The main story of MF Global is that the crisis in Europe brought it down. Wrong story. The main story is that the firm dipped into customers’ paid-up accounts and moved the money. Where to? It’s not clear. How much money? It’s not yet clear. It may be over a billion dollars.
This is illegal, according to the rules.
Always before, the U.S. government and the brokerage comminity backed up firms. They promised investors that they would get their money back. That was then. This is now. Here is the new reality: the U.S. government is missing in action.
The new rule is this: you’re on your own.
This new rule applies to funds of all kinds. It’s not an official rule, but you had better believe that it’s a rule that the government will follow if the bureaucrats think that implementing it will not cause negative feedback from on high.
Here is how one professional commodities trader sees it.
Let me say it as clearly as I know how – if commodity brokerage firms can rob money from its customers’ segregated bank accounts, then customers of any financial firm – be it stocks or fixed income or life insurance or real estate trust or whatever – can be left holding an empty bag.
“Oh,” you might say, “but stock brokerage and banking customers are protected by the SIPC and FDIC and futures are not.” My word to you is this – don’t be so naive!
Segregated funds in a futures trading account were supposed to be guarded by the U.S.government.

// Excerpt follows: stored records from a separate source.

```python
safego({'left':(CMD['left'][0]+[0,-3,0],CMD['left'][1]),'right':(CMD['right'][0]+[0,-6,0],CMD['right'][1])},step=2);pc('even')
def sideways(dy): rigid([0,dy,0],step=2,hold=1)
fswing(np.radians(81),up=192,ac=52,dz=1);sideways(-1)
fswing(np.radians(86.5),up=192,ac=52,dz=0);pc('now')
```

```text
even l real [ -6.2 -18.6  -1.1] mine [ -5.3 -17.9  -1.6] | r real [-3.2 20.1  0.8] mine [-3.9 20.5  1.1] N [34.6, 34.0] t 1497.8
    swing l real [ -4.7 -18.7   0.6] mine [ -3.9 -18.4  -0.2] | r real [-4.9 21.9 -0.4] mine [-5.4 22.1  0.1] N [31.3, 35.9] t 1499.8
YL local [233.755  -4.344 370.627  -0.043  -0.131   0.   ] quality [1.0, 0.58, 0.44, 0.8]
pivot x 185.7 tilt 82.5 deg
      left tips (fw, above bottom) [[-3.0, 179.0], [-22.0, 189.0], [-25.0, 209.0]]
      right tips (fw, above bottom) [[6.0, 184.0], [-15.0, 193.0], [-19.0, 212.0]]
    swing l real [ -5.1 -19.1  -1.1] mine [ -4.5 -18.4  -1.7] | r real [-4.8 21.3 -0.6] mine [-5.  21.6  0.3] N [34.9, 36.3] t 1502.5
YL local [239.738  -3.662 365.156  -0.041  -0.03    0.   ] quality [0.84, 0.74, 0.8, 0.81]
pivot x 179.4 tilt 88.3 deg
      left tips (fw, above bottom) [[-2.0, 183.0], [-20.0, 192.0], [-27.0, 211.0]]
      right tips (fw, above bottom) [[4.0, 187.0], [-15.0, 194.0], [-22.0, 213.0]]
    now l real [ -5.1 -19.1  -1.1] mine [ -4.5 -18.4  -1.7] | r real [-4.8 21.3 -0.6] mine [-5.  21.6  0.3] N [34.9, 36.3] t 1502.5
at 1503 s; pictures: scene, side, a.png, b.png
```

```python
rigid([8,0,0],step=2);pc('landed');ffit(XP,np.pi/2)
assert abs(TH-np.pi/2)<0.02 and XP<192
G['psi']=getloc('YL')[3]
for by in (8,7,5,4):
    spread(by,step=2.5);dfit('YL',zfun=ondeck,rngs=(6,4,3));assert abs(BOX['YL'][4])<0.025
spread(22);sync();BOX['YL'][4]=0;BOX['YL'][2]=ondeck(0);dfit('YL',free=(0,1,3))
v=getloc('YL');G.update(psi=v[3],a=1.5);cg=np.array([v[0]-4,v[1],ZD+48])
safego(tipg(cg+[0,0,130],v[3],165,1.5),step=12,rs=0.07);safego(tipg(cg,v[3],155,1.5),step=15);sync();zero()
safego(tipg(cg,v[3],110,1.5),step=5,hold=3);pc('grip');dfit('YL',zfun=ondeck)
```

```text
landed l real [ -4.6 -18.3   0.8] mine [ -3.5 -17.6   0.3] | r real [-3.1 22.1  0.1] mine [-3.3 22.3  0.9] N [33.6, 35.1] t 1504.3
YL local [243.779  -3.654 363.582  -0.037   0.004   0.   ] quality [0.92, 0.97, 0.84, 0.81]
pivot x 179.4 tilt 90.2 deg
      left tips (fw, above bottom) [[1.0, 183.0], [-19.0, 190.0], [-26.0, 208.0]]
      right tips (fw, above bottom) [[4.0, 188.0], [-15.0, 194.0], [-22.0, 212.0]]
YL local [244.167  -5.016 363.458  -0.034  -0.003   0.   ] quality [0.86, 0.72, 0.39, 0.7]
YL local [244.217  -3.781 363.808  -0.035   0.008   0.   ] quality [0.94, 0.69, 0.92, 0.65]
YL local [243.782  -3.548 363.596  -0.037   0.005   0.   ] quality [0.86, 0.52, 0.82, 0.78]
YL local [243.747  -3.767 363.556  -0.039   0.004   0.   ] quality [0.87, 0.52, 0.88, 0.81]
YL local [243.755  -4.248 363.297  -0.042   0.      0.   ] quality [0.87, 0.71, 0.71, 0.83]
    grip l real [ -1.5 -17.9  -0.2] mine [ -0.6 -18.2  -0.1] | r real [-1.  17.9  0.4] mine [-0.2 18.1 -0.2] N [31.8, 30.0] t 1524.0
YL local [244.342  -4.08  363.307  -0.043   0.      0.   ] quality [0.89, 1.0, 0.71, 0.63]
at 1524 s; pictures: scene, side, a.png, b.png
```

And the Uncle Sam is currently MIA.
If segregated funds in a futures account are not safe, what makes you think your money in a pension fund or real estate IRA or annuity is safe? Don’t fool yourself! MF Global is the tip of a very dangerous iceberg.
Politics, not the law, now sets the rules.
In a major crisis, you can be confident that a lot of people are going to find that what they thought were the rules are no longer the rules.
Mentally, be prepared for the loss of your digital funds. It may not happen, but the rules of engagement have changed.